Si bien en un comienzo se estipuló que Cooper reciba el 40% de las regalías que correspondían por las letras, cuando el tema explotó Warner Chappell reestructuró su contrato con Crow y el poeta perdió parte de lo conseguido, una decisión que aún sigue generando críticas.

Para colmo de males, si bien en todas las canciones reciben su merecido crédito, los integrantes del Tuesday Music Club sintieron que Crow no los mencionaba lo suficiente en las entrevistas y, a la hora de tocar en vivo, no los llamaba.

La gota que rebalsó el vaso llegaría cuando la cantante llegó al influyente programa de
TV Late Show with David Letterman, en donde tocó «Leaving Las Vegas» y dejó a todos extasiados. Letterman le preguntó si el tema era autobiográfico y ella asintió aunque explicando que «metafóricamente lo es». Esto enloqueció a sus ex compañeros, quienes se sintieron traicionados.

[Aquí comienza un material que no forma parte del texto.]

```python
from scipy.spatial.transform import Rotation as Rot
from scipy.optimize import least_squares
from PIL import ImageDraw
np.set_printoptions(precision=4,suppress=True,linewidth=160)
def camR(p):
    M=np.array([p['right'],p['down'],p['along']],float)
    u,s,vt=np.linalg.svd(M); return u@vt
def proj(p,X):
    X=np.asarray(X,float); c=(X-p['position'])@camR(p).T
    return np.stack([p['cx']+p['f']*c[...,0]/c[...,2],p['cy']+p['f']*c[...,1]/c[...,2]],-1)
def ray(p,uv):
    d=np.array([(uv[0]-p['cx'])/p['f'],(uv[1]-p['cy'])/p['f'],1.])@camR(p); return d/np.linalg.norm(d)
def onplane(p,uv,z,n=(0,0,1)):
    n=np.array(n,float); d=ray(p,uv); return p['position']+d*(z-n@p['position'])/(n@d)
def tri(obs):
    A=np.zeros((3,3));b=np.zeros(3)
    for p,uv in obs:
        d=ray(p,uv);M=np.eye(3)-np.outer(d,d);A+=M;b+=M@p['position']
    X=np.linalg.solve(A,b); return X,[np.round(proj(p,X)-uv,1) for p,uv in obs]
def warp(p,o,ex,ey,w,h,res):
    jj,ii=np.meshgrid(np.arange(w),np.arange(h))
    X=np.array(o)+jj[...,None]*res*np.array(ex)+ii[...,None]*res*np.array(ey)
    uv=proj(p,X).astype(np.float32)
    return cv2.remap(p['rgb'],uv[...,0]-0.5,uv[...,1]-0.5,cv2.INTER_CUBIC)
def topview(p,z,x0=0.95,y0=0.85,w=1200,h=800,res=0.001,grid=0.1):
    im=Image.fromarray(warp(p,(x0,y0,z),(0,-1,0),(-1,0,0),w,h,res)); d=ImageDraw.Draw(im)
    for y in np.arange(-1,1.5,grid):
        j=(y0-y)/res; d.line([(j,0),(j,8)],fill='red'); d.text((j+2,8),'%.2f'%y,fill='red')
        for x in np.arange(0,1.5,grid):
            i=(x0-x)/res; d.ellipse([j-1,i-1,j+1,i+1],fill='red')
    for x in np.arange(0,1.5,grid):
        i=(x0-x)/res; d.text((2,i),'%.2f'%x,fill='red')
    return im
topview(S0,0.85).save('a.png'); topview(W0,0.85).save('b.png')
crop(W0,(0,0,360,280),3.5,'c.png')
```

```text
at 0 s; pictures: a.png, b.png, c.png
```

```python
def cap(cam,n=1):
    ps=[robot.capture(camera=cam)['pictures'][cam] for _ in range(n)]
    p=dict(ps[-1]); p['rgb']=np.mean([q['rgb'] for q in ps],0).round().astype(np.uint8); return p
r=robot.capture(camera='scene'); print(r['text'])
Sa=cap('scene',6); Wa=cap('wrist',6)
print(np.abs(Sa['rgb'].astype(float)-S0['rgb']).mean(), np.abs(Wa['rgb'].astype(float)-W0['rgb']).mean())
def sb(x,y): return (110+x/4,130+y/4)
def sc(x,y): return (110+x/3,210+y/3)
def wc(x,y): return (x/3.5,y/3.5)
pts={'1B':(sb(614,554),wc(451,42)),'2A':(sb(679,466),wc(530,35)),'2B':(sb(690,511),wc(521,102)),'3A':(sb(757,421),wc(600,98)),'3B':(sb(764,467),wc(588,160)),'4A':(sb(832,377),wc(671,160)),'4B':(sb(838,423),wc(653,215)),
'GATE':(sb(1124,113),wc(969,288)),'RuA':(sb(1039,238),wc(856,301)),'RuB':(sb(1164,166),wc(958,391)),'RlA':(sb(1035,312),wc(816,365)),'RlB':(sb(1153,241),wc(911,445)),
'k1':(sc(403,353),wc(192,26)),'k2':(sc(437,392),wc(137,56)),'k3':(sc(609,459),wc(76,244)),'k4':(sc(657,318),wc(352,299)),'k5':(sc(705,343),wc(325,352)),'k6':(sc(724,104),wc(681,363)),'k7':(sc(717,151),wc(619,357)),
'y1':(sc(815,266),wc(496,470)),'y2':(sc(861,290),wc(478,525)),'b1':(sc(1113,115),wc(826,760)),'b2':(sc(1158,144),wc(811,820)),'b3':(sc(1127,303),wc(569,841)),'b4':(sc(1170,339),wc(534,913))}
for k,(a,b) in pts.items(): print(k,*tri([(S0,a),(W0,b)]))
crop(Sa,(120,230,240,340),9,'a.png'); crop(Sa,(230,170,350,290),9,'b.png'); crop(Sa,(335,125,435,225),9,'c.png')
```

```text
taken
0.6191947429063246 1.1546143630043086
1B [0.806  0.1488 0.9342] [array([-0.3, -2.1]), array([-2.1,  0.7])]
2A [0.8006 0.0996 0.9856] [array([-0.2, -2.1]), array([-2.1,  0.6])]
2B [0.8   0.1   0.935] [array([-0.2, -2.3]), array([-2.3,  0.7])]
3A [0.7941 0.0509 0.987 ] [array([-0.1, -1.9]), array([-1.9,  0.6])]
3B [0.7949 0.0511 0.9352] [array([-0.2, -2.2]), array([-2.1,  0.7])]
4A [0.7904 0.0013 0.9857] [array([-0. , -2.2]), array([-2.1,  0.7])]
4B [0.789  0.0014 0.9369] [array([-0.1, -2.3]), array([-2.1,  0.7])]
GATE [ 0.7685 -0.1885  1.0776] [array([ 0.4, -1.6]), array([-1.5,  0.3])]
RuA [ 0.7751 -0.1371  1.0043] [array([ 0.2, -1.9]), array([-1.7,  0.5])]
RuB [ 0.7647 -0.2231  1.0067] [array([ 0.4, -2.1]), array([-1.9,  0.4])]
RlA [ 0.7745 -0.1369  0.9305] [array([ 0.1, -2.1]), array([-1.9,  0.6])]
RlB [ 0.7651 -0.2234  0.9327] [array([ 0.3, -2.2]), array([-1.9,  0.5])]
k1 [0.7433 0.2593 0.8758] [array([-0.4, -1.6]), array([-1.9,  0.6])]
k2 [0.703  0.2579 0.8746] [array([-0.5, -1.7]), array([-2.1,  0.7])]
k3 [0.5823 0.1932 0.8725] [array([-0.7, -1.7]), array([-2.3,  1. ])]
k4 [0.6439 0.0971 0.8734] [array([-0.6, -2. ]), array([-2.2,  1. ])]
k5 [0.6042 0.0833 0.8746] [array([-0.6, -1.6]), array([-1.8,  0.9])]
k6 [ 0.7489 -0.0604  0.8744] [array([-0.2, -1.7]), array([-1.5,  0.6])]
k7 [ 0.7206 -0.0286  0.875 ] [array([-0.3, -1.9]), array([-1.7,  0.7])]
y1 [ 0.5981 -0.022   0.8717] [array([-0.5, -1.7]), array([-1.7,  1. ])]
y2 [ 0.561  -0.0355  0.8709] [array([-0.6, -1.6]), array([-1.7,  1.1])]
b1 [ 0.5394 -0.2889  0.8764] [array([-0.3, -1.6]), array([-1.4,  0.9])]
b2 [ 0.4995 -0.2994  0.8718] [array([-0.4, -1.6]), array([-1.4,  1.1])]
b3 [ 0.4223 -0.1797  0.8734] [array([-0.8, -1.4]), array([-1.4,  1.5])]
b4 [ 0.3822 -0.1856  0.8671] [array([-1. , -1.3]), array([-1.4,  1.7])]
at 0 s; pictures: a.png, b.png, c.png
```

Al igual que «All I Wanna Do», «Leaving Las Vegas» fue escrita por el Tuesday Music Club inspirada en un libro. En este caso, una idea de Baerwald a partir de la novela homónima de su amigo John O’Brien, que más tarde llegaría al cine de la mano de Nicolas Cage. Pocos días después de la presentación televisiva, O’Brien se suicidió y los tabloides apuntaron a Crow, aunque el escritor sufría depresión desde hacía años.

Por eso cuando, cuando «All I Wanna Do» ganó el Grammy a Grabación del año y Mejor performance pop en una cantante, ella no pudo celebrar. «Sentí que, después de la ceremonia, el mundo a mi alrededor cambió. Pasé de ser la sorpresa de la noche a convertirme en una persona despiadada y criminal. No supe cómo lidiar con eso y lo que realmente me ayudó fue aislarme de todo y esconderme», confesó.

Por fortuna el tiempo pasó, la bronca de los Tuesday Music Club parece haber quedado atrás y hoy Crow sigue tocando y cantando acerca de esas mañanas tomando cerveza mientras ve la vida pasar, una letra amarga y triste para una canción que muchos cantan sin conocer de qué habla.